Time for another enigma. While we South Asians cannot bury ancient rivalries and must take revenge on behalf of Prithviraj Chauhan and Mohammad Ghori, we ask people under our control to forgive and forget our mistakes in a heartbeat. Why? Because of entitlement. We are heroes of our stories, so it is incumbent upon every person we have wronged to forgive the moment we have changed our minds and/or need them again. And that too without any apology, admission of guilt, or repentance. And this last part, too, is mere tokenism to show something somewhere has shifted. Otherwise, an apology is just an assortment of words that is never compensation for actual, often physical, damage done. You are expected to put mud and be done with it.
To illustrate the point, let me take you to the day when Maryam Nawaz was acquitted in the Avenfield case. While hearing the news, I was wondering what were the last five years all about. Fever pitch, outrage, anger, full of sound and fury, signifying nothing? Remember the days when expressing even an iota of sympathy for the beleaguered Ms Nawaz was enough to be declared a traitor? When the PTI government was ready to sack its own trusted lieutenants for reporting that Mian Nawaz Sharif was ill? When a kind word uttered on air was enough to trigger the hyper-nationalist and hyper-honest anchors in such a way that they would badger you to your wit’s end? Then what happened? Either you insist that the accused are guilty until proven innocent, or then you are done.
Want more evidence? The country spent the 1990s fighting the MQM. At one point, these operations seemed never-ending. But then came General Musharraf’s coup and the MQM became so entrenched that anything said on air against the party could cost you your job, if not your life. Then another change. The same people who told you the party was indispensable would insist with a straight face that even mentioning its leader’s name on air was a crime. How do you like them apples now?

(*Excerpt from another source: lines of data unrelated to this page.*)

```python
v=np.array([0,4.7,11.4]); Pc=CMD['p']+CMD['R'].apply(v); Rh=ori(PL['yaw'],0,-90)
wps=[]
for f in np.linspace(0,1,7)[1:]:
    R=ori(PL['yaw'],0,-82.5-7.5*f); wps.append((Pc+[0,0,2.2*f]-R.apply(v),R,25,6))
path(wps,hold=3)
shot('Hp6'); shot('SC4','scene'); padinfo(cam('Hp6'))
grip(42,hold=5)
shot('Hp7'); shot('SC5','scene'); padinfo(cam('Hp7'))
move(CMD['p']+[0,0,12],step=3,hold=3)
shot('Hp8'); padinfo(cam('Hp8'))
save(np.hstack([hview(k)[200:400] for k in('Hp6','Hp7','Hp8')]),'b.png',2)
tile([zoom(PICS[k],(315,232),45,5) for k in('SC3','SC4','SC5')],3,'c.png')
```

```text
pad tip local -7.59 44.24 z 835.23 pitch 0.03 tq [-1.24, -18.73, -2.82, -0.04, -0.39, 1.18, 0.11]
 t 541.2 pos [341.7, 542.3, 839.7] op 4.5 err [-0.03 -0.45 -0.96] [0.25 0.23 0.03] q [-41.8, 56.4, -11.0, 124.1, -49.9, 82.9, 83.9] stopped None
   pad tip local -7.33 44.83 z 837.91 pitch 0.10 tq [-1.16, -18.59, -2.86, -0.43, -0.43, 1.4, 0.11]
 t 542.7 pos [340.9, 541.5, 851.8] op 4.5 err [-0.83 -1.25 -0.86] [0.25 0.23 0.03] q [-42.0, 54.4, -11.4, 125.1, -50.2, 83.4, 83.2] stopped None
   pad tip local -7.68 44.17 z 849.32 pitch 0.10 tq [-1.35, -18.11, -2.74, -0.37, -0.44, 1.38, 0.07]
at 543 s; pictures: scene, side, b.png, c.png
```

One minute Asif Zardari is a pariah, the next minute, he is the President. A few minutes later, pariah again. This is enough to remind you that enmity is never permanent among the country’s elites. Then who takes the brunt? The working class and the poor. To quote Shakespeare, “As flies to wanton boys are we to the gods; they kill us for their sport.”
At the risk of over-generalising, I must state that an overwhelming majority of this country really does not care who is calling the shots in Islamabad. Why would it? Islamabad and provincial capitals usually are far, far away. Our everyday problems are seldom related to the high and mighty in the capitals. So why would anyone worry about what goes on between Khan, the Sharifs, and Bhutto-Zardaris? We all are doing our jobs and trying to survive. Then why should they pay the price for this power politics? When we ask this, they ask us to put mud.
Published in The Express Tribune, October 1st, 2022.